Biaya usahatani biasanya diklasifikasikan menjadi dua, yaitu biaya tetap (fixed cost) dan biaya tidak tetap (variable cost). Biaya tetap ini umumnya didefinisikan sebagai biaya yang relatif tetap jumlahnya atau besarnya tidak tergantung pada faktor-faktor produksi yang digunakan dan jumlah produksi yang diperoleh, contohnya pajak. Sementara biaya tidak tetap atau biaya variabel besarnya dipengaruhi oleh jumlah produksi yang diperoleh, meliputi biaya untuk sarana produksi.

Alat analisis yang dapat digunakan untuk mengukur pendapatan usahatani adalah analisis R/C atau return cost ratio. Analisis R/C akan menunjukkan

besarnya penerimaan usahatani yang diperoleh petani untuk setiap satuan biaya yang dikeluarkan dalam kegiatan usahatani. Selain itu, nilai R/C juga dapat menjadi alat ukur kelayakan suatu usahatani. Suatu usahatani dikatakan layak jika usahatani tersebut memperoleh balas jasa yang sesuai atau dengan kata lain penerimaan usahatani yang diperoleh dapat menutupi semua pengeluaran usahatani. Nilai R/C lebih besar dari satu, maka setiap tambahan biaya yang dikeluarkan akan menghasilkan tambahan penerimaan yang lebih besar daripada tambahan biaya. Sebaliknya nilai R/C lebih kecil dari satu, maka setiap tambahan biaya yang dikeluarkan akan menghasilkan tambahan penerimaan yang lebih kecil daripada tambahan biaya. Jika nilai R/C sama dengan satu, maka tambahan biaya yang dikeluarkan akan sama besar dengan tambahan penerimaan yang didapat sehingga diperoleh keuntungan normal. Nilai R/C dapat dihitung atas biaya tunai (riil) dan biaya total.

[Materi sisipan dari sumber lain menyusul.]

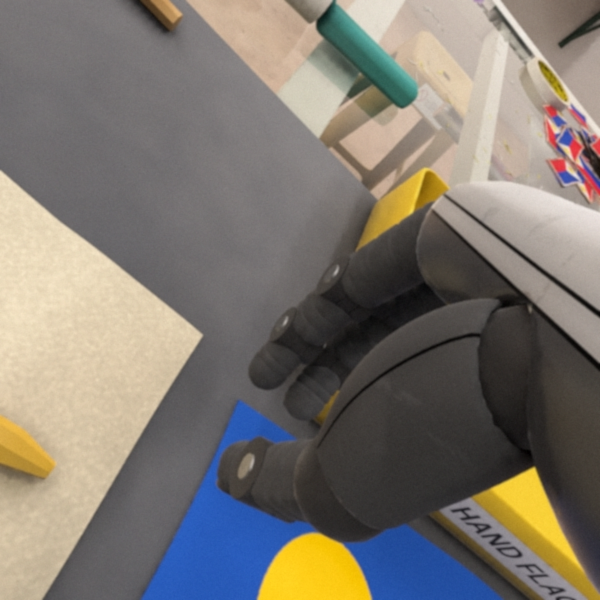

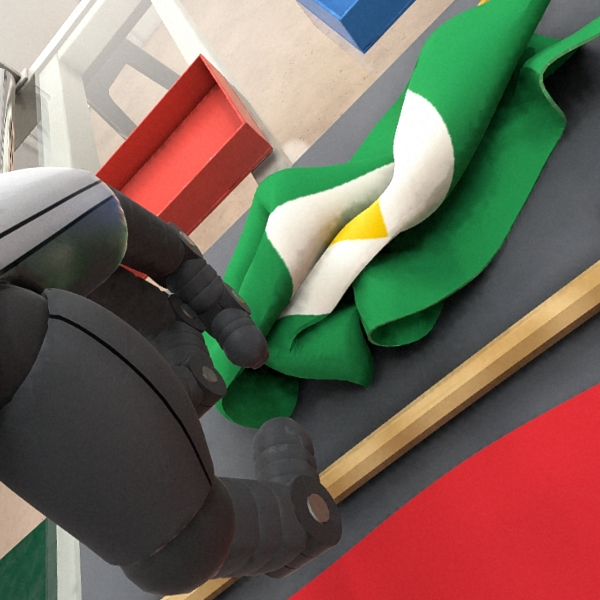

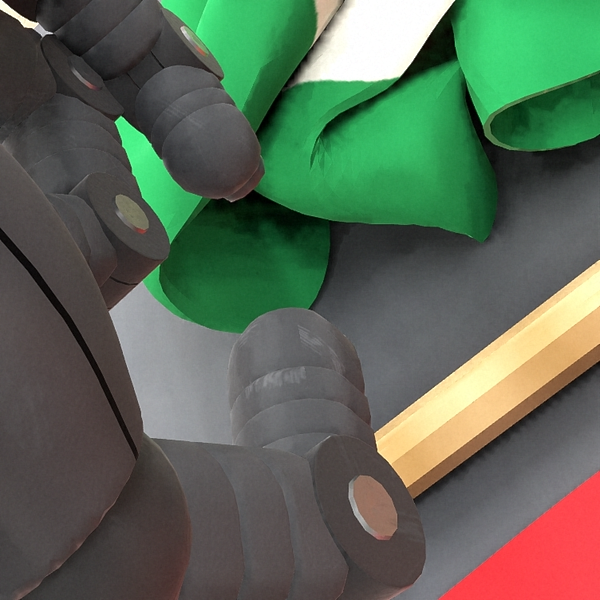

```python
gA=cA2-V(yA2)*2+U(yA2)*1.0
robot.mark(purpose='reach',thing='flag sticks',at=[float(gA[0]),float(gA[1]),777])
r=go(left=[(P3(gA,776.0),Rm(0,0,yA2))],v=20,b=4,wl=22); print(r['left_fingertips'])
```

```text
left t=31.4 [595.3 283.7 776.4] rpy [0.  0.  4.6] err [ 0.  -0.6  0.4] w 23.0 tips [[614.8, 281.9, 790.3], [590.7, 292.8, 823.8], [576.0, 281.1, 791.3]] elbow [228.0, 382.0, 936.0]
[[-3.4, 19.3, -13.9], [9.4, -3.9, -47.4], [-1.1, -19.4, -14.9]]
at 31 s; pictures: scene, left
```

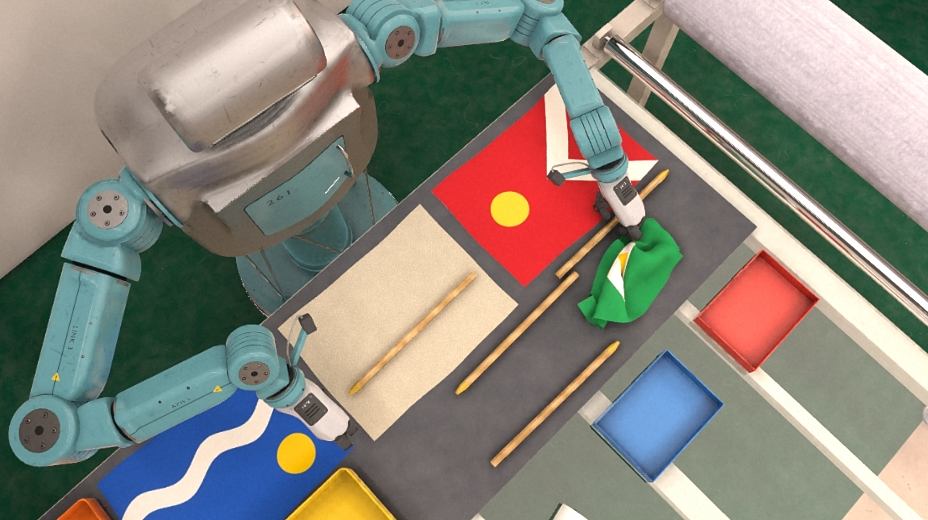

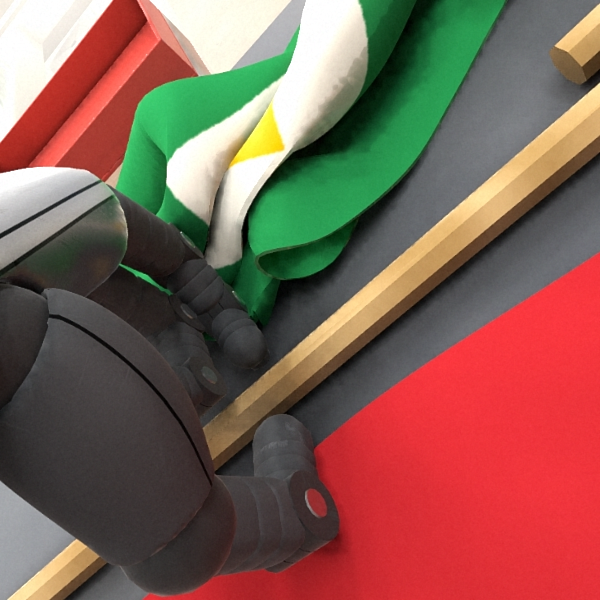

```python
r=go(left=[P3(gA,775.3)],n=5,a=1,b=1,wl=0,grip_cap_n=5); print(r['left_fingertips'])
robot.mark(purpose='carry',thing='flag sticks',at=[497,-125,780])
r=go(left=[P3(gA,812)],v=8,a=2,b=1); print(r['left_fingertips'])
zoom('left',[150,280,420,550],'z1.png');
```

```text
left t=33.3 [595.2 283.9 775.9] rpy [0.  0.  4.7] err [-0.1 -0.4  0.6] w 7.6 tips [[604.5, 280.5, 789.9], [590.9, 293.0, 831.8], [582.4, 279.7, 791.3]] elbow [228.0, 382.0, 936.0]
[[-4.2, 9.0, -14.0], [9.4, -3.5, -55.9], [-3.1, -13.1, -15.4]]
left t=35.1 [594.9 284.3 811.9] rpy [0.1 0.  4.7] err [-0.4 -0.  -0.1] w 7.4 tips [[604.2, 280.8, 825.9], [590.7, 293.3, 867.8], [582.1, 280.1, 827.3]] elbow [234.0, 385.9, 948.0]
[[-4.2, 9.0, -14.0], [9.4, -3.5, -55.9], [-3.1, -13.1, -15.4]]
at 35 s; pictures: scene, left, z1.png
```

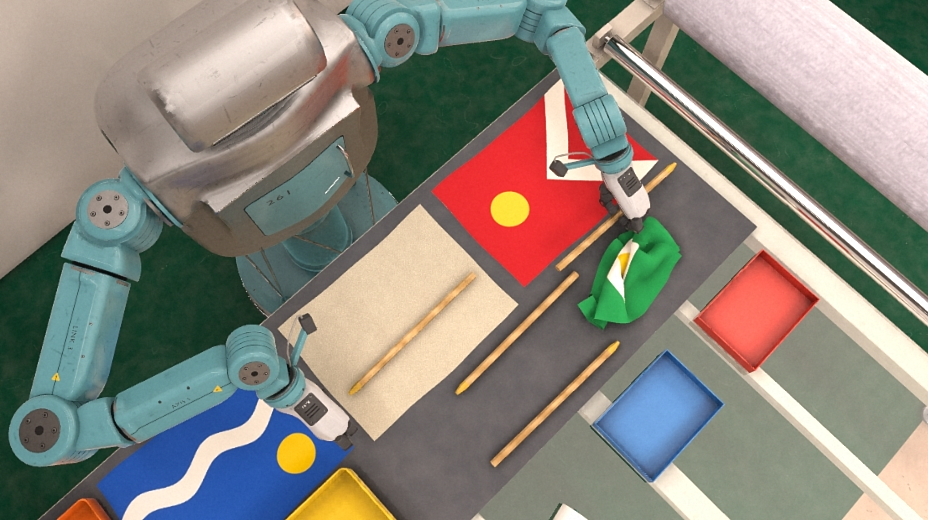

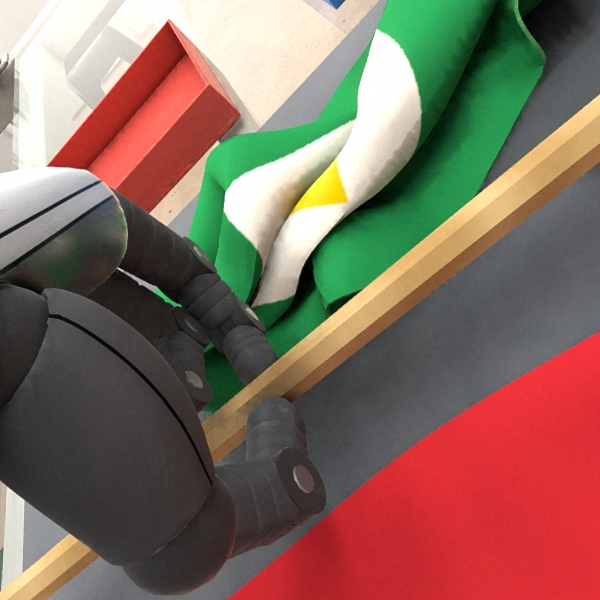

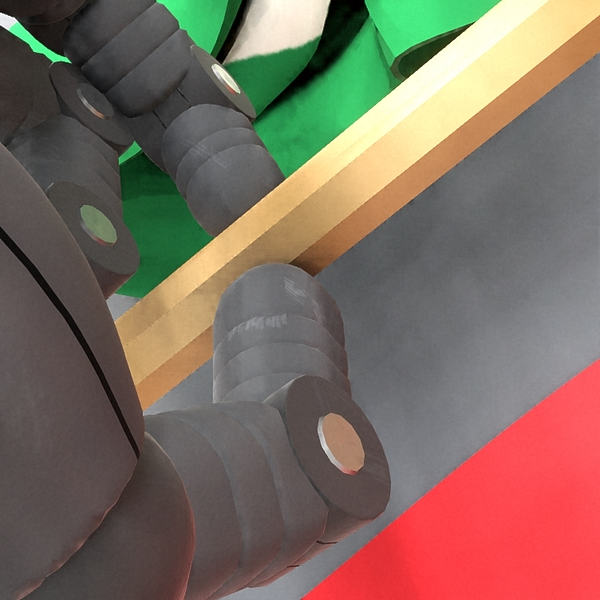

3.2. Kerangka Pemikiran Operasional

Paprika merupakan salah satu komoditi eksklusif yang bersifat komersial. Permintaan akan komoditi yang berasal dari Amerika Latin ini sangat tinggi, baik di dalam negeri maupun di luar negeri. Menjamurnya restauran-restauran dan hotel yang menyajikan menu makanan asing di dalam negeri, memberikan peluang pasar yang begitu lebar bagi komoditi paprika. Sementara untuk pasar luar negeri, paprika sebagian besar diekspor ke Singapura.

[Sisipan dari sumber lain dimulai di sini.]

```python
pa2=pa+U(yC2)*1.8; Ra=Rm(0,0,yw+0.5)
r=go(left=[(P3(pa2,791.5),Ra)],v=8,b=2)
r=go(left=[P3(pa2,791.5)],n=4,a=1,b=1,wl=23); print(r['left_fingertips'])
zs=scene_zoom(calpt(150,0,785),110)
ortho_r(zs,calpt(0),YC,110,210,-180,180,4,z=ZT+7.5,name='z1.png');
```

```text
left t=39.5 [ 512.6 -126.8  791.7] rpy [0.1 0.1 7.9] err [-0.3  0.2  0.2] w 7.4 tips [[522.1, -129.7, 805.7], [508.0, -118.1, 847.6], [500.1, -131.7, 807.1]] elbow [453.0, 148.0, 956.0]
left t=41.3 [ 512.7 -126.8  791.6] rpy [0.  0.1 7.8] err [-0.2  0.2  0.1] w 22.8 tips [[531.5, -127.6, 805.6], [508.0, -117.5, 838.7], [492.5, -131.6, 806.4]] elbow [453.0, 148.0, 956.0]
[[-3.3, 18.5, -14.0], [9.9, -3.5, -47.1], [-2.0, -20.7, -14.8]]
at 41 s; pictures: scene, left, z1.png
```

Desa Pasirlangu Kecamatan Cisarua merupakan sentra produksi paprika hidroponik di Kabupaten Bandung Barat. Hampir seluruh petani paprika di desa tersebut membudidayakan paprika di bawah naungan (protected cultivation) berupa rumah plastik dengan menggunakan sistem hidroponik. Peluang pasar paprika Desa Pasirlangu sangat besar karena diserap oleh pasar dalam negeri dan juga ekspor. Permintaan paprika untuk ekspor mencapai 10 ton per minggu, sementara petani di Desa Pasirlangu baru mampu memenuhi pasokan paprika sebanyak 4-6 ton.